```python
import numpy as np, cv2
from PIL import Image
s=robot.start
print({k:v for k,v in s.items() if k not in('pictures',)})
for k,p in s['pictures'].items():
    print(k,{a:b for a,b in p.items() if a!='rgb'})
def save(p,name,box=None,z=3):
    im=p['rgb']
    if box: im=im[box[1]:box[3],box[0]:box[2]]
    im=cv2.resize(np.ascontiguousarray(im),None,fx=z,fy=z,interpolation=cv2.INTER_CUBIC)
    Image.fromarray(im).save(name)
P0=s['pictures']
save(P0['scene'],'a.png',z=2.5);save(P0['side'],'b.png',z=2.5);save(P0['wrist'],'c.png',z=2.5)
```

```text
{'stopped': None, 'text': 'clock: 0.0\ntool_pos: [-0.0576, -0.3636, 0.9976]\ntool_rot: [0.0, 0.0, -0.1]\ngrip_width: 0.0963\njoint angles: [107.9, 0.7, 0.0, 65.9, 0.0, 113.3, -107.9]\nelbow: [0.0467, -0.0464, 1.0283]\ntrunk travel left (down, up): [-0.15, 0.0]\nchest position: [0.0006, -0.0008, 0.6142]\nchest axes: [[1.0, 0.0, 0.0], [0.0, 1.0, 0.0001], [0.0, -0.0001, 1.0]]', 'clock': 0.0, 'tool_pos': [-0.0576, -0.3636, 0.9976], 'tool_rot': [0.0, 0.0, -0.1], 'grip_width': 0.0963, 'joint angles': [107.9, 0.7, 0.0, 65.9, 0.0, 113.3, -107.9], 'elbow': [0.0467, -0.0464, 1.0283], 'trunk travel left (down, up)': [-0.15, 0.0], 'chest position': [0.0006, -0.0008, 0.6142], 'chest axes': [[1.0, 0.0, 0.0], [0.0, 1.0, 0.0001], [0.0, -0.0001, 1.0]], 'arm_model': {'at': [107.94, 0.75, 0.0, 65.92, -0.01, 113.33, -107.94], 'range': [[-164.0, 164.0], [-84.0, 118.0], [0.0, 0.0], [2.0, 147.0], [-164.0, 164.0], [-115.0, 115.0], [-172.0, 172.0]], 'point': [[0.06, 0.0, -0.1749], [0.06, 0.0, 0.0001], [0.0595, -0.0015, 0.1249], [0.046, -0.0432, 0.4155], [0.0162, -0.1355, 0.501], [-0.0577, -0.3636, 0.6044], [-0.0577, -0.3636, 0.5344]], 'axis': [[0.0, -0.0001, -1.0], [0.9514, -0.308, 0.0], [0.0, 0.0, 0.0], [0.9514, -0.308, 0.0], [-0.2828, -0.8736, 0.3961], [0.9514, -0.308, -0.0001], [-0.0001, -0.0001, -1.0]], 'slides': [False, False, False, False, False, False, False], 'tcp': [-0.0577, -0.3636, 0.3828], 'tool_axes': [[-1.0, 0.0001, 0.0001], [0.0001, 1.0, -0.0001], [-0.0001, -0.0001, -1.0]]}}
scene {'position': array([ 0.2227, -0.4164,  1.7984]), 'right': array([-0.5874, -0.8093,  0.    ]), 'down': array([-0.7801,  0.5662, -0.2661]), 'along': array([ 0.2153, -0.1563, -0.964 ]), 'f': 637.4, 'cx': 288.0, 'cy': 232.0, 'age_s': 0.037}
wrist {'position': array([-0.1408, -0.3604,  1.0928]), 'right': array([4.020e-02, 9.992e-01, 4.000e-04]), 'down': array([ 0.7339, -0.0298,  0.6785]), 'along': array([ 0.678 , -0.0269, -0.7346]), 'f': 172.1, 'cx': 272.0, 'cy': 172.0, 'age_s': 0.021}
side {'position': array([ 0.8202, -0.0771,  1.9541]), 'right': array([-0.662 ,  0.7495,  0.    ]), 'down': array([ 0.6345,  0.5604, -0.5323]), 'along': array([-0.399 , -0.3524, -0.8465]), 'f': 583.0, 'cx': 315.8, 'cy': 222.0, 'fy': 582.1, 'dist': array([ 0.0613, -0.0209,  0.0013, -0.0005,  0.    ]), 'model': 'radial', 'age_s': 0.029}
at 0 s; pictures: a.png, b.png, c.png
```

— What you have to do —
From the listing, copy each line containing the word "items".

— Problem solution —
print({k:v for k,v in s.items() if k not in('pictures',)})
for k,p in s['pictures'].items():
    print(k,{a:b for a,b in p.items() if a!='rgb'})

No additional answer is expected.